Verdict: RE-IMAGINING GOVERNMENT provides a solid view of why people have soured on their leaders and points the way toward how democracy might work better in the future.
If there is anything the left and the right can agree upon these days, it is that government isn’t working. Christopher Wilson drives this point home relentlessly in his new book, RE-IMAGINING GOVERNMENT, a broad look at all the reasons our leaders are failing us, and the institutions set up centuries ago to serve people are nowhere near performing the way they should be.
Wilson, a retired, former Senior Fellow at Canada’s University of Ottawa, which works with organizations to better understand the way governments function, opens with a stark reminder that the the U.S. government today was designed by people over two centuries ago, that many of those people were farmers, education was “rudimentary,” transportation meant walking or horseback riding and that cities were “a blight of overcrowding, poverty and sewage.” But government has been failing for some time now, at least since the latter part of the 1990s, Wilson argues. One prime reason, he suggests, is that elected representatives really only represent themselves, that they have lost the confidence of the public, and that “leader-driven democracy” runs against the tide of social and technological innovation.
Many governments around the world, Wilson notes sarcastically, are now led by “great men,” by which he means dictators or would-be dictators. This is because such people, who he labels “populists,” pose easy solutions to complex problems of immigration, global warming, and even war and peace, he writes. He is unsparing on Donald Trump, who he sees as a prime example of the “great man” theory of government. He calls Trump “the needy narcissist.” Other such populists, Wilson calls out, are Turkey’s Recep Tayyip Erdogan, Russia’s Vladimir Putin, and the Philippines’ Rodrigo Duterte.
“Populism is a doctrine proven to be driven by envy and a willingness to seek violence against those perceived as being different,” Wilson writes.
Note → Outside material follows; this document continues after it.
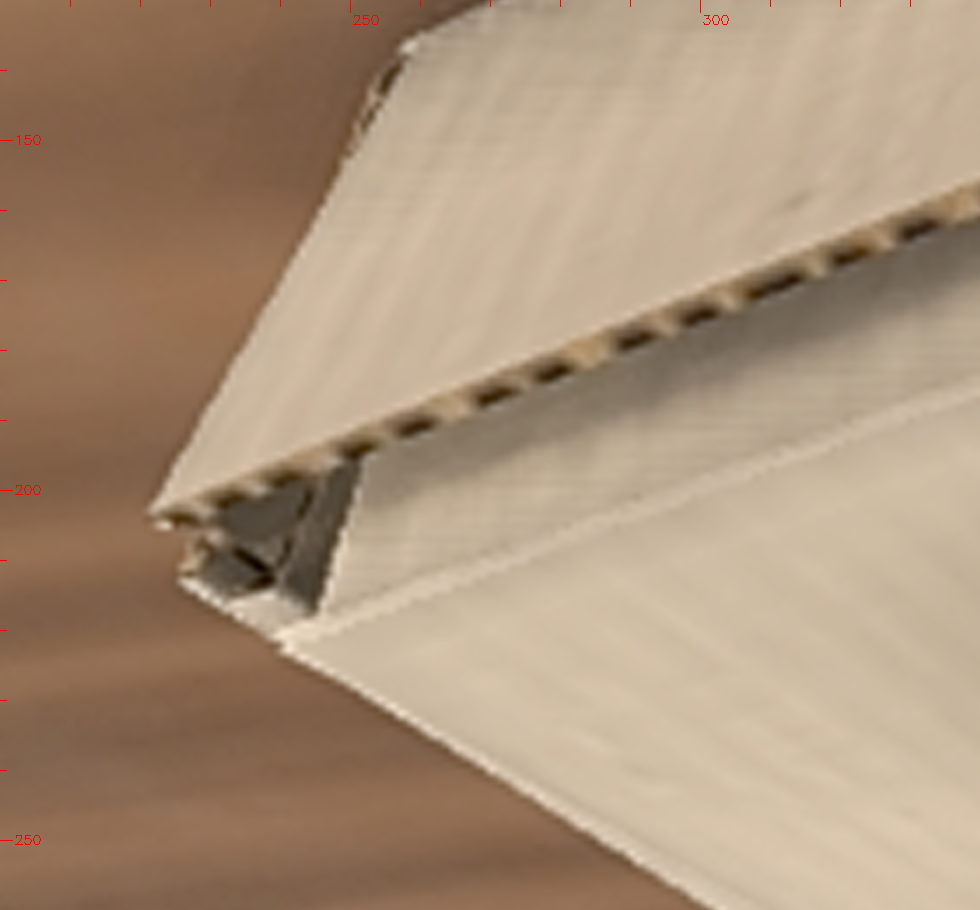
What is needed, Wilson says, is “shared governance by citizens themselves,” utilizing the powers of the internet to connect people and organizations. He likes such concepts as Uber, Airbnb and renewable energy, because they connect people in new ways and are organized outside the realm of traditional government. Wilson’s book, although populated by some deep dives into academia, is nonetheless a good read for anyone who wants to understand what divides people politically and the unpleasant results of this division. He is promising a Part II, which will look at the government of the future.
RE-IMAGINING GOVERNMENT provides a solid view of why people have soured on their leaders and points the way toward how democracy might work better in the future.